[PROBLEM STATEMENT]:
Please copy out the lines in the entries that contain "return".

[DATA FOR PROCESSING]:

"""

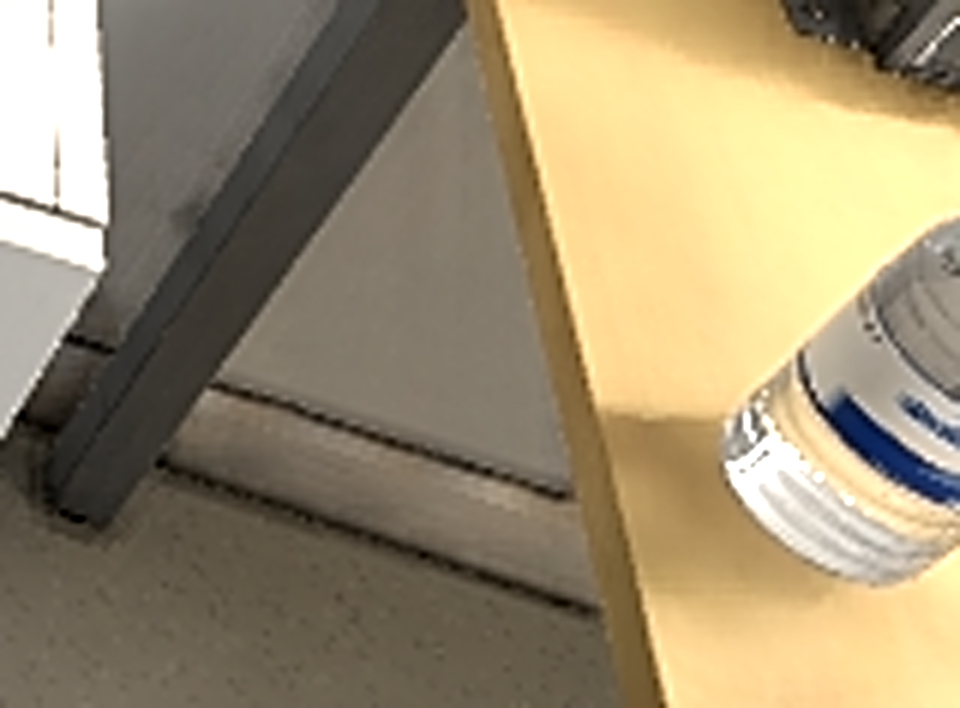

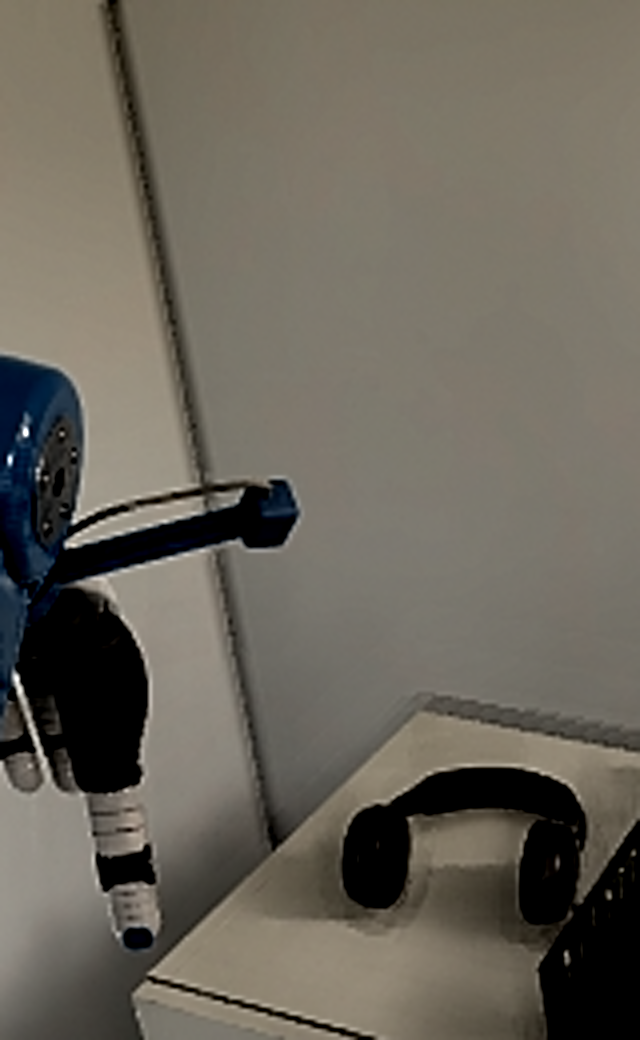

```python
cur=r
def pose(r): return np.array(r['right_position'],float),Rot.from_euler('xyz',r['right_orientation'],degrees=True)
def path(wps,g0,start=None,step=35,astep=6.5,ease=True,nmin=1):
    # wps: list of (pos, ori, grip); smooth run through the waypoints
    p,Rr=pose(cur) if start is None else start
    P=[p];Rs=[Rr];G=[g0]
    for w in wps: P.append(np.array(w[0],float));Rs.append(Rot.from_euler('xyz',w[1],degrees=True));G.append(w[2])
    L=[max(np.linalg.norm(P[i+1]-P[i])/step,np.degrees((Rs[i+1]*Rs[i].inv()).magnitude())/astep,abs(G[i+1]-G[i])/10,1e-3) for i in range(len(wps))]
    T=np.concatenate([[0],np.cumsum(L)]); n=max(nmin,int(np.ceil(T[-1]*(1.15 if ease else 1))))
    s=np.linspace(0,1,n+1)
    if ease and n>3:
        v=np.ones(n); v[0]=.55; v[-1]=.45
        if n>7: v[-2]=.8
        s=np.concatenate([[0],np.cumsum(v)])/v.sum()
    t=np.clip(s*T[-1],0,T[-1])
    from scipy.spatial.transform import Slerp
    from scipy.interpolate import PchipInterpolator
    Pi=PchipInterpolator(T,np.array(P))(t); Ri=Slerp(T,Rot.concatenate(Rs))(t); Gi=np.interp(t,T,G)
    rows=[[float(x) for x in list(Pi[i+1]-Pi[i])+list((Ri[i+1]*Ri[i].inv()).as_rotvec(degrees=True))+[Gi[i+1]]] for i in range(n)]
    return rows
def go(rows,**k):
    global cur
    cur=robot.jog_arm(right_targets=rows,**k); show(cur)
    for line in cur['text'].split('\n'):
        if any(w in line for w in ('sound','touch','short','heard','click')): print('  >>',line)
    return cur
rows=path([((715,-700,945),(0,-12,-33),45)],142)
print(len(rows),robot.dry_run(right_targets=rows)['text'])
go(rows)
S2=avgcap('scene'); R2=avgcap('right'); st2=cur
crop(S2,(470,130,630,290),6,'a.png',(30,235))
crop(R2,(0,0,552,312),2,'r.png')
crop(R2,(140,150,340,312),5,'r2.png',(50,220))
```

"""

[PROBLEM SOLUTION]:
def pose(r): return np.array(r['right_position'],float),Rot.from_euler('xyz',r['right_orientation'],degrees=True)
    return rows
    return cur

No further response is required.